Closed GoogleCodeExporter closed 9 years ago

GoogleCodeExporter commented 9 years ago
Would be nice/useful to add the following method to 
"com.google.common.base.Objects"?

/**
 * Helper to cast the given object to the given type.
 *
 * The cast is to an exact same type. Casting to super-types is not supported.
 *
 * @param targetType The type to cast to
 * @param object     The object which gets casted to the targetType
 * @return The given object casted to the given type or <code>null</code> if
 *         the given object is from another type.
 */
<T> T exactCast(Class<T> targetType, Object object)

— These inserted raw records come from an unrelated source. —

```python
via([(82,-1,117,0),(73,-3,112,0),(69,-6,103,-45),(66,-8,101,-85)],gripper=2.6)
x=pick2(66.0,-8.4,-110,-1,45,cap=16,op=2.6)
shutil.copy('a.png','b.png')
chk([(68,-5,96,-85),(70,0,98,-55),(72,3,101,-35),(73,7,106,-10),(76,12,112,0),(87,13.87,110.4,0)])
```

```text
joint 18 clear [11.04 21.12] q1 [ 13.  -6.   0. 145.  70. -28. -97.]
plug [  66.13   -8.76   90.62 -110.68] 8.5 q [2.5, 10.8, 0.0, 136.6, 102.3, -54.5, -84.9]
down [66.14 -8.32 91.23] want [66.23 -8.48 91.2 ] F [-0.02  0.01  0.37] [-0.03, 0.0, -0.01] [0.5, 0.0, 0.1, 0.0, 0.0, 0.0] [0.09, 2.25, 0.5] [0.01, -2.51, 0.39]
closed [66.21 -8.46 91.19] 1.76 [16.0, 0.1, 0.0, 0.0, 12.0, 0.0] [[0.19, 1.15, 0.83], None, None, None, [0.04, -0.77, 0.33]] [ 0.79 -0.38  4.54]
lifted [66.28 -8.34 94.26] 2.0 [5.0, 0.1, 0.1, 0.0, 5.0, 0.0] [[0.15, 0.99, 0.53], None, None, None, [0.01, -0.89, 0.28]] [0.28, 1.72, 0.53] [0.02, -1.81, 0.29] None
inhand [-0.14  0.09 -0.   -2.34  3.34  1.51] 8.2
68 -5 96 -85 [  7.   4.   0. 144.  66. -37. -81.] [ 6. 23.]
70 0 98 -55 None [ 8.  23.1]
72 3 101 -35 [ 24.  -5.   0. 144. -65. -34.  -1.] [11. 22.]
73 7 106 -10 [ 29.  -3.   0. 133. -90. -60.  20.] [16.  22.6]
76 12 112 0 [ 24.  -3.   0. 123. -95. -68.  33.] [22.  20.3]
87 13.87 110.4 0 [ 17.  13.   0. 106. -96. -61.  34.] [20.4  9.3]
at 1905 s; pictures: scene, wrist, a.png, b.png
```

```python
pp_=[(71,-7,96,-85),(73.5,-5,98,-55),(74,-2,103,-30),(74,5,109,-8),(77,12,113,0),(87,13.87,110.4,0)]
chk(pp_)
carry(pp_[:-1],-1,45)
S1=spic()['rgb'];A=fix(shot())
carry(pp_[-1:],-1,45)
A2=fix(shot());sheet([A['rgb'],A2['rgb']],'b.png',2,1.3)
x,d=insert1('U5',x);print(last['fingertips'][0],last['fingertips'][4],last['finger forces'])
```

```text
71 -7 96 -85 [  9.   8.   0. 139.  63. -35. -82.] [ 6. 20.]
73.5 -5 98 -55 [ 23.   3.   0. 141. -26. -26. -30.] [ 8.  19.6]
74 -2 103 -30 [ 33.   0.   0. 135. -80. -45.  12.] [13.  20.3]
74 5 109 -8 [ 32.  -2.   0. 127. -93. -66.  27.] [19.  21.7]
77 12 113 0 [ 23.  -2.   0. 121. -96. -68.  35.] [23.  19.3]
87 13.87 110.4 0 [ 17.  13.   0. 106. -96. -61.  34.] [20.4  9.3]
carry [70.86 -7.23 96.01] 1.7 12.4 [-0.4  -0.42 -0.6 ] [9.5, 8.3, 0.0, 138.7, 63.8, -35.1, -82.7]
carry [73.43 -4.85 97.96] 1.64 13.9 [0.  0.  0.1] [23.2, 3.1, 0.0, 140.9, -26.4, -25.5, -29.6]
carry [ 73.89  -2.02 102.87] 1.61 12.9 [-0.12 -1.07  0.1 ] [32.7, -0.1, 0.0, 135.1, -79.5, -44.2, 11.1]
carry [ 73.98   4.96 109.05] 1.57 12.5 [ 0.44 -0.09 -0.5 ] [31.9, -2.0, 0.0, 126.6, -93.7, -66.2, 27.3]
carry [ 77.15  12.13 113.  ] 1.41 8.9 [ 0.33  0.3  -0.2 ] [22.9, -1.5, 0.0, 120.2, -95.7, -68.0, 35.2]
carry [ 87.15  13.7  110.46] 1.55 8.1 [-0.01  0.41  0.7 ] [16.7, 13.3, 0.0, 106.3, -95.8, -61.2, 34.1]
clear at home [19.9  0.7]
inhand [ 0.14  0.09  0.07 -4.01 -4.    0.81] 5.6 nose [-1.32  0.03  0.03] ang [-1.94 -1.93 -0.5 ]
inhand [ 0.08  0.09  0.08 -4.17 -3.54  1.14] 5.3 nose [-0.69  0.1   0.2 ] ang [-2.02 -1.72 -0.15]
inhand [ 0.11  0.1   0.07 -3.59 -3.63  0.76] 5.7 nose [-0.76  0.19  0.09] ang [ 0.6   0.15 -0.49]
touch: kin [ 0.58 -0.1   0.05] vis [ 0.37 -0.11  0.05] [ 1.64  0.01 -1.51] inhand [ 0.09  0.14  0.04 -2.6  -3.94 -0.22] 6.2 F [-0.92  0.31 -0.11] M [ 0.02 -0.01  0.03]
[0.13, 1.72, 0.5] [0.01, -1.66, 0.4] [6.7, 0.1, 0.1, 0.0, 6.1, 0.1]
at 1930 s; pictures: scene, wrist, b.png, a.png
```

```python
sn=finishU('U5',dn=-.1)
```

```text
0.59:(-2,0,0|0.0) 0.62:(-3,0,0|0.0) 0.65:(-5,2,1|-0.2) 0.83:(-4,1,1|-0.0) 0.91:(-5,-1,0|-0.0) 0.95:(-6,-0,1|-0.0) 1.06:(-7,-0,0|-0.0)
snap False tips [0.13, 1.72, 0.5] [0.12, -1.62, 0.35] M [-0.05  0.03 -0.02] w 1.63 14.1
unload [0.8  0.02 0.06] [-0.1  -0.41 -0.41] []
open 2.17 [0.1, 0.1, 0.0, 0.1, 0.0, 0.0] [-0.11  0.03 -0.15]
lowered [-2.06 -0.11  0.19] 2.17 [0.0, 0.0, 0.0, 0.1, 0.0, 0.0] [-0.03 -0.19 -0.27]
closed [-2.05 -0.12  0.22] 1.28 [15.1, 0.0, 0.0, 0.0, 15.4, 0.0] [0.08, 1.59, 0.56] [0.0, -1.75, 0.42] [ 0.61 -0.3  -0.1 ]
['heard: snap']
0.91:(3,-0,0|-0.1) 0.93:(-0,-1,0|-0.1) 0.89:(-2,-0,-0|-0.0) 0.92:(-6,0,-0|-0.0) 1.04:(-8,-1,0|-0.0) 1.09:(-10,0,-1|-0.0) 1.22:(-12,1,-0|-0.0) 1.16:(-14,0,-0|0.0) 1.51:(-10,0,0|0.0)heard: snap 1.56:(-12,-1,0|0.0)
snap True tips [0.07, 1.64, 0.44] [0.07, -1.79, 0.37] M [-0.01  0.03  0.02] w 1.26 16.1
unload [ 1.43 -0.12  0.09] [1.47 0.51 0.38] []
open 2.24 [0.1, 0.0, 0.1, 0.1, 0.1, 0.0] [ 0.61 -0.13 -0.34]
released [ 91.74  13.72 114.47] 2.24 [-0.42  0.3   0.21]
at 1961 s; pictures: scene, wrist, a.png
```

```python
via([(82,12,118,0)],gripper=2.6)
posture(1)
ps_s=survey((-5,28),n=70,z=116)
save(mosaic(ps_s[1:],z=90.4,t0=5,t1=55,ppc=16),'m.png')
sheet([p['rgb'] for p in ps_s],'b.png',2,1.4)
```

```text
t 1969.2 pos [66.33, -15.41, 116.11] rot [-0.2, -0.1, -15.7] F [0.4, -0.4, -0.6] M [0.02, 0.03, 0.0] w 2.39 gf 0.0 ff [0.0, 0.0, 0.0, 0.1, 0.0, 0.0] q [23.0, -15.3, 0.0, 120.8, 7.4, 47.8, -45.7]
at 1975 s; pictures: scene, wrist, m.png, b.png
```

My primary use-case to reduce the boilerplate code in equals() implementations:

/**
 * Version with exactCast()
 */
public boolean equals(Object o) {
    if (o == null) {
        return false;
    }
    if (MyClass.class != o.getClass()) {
        return false;
    }   

    return Objects.equal(this.fieldOne, other.fieldOne)
        && Objects.equal(this.fieldTwo, other.fieldTwo);
}

/**
 * Version with exactCast()
 */
public boolean equals(Object o) {
    MyClass other = exactCast(MyClass.class, o);    

    return other != null
        && Objects.equal(this.fieldOne, other.fieldOne)
        && Objects.equal(this.fieldTwo, other.fieldTwo);
}

Not supporting super-types is because it's hard (impossible?) to do in GWT and 
the primary use-case for me is casting to the exact class.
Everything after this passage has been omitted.